Menuisier, ma femme est morte,
Faites un cercueil bien cloué
De peur qu’elle n’en sorte !
Celle qui faisait tant le diable à la maison,
Dieu merci, elle est donc morte!


Sans vergogne aussi, le père dit à sa fille, mal mariée et se plaignant d’avoir un mari de quatre-vingt-dix ans : « Prends patience, il est souvent malade, bien sûr il en mourra; tu seras héritière de tout ce qu’il aura. » A quoi la fille, moins endurante parce que la jeunesse la démange, répond avec toute la rudesse et tout le bon sens campagnards :

Au diable la richess’ quand le plaisir n’y est point!
J’aimerais mieux un homme à mon contentement
Que toute la richess’ de ce riche marchand.

Un jour, quand je s’rai morte, j’n’emport’rai rien du tout,
Qu’une vieille chemise et un drap par dessus;
Voilà la belle morte, on n’y pensera plus !


La mort, le paysan la voit venir sans grand émoi et d’un œil plus calme que la vieillesse. Jeunes ou vieux, femmes ou garçons, accueillent la faucheuse avec la résignation stoïque des animaux.
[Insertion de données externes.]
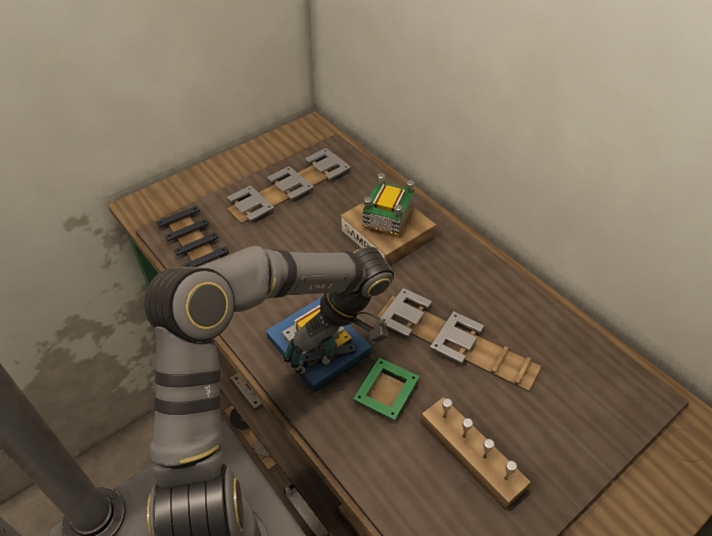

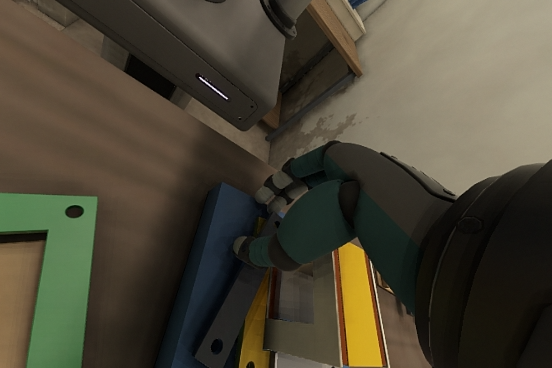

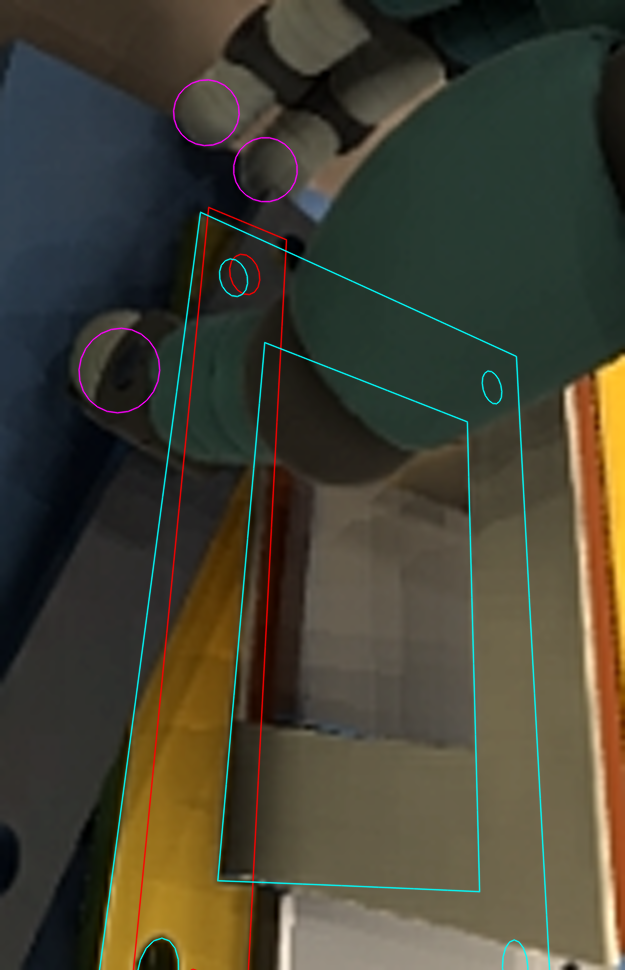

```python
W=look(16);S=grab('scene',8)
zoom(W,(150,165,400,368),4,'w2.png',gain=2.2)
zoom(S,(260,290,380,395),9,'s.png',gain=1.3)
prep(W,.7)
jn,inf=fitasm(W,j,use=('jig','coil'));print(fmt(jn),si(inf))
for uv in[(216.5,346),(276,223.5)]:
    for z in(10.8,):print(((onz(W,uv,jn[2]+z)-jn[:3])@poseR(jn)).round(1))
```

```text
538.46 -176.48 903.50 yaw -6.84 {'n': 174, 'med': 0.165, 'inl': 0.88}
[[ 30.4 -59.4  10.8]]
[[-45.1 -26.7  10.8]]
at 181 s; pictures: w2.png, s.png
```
Le jeune conscrit déserteur, qui a tué son capitaine et qu’on va fusiller, se borne à faire à ses camarades cette dernière recommandation :

Soldats de mon pays,
Ne dites rien à ma mère.
Mais dites-lui plutôt
Que je suis mon drapeau
Dans l’pays étranger,
Que j’n’en reviendrai jamais.


Et le soldat qui s’est battu six heures entières et qu’on rapporte blessé répond, quand on lui demande s’il a regret de mourir :

Tout le regret que j’ai au monde
C’est de mourir sans voir ma blonde.


On va en toute hâte quérir sa blonde bien-aimée; elle arrive sur le champ de bataille comme Edith au cou de cygne dans la légende anglaise, elle se penche au chevet du moribond, le questionne sur sa blessure et fait vœu, pour le guérir, « d’engager tous ses habits, son anneau d’or et sa ceinture. »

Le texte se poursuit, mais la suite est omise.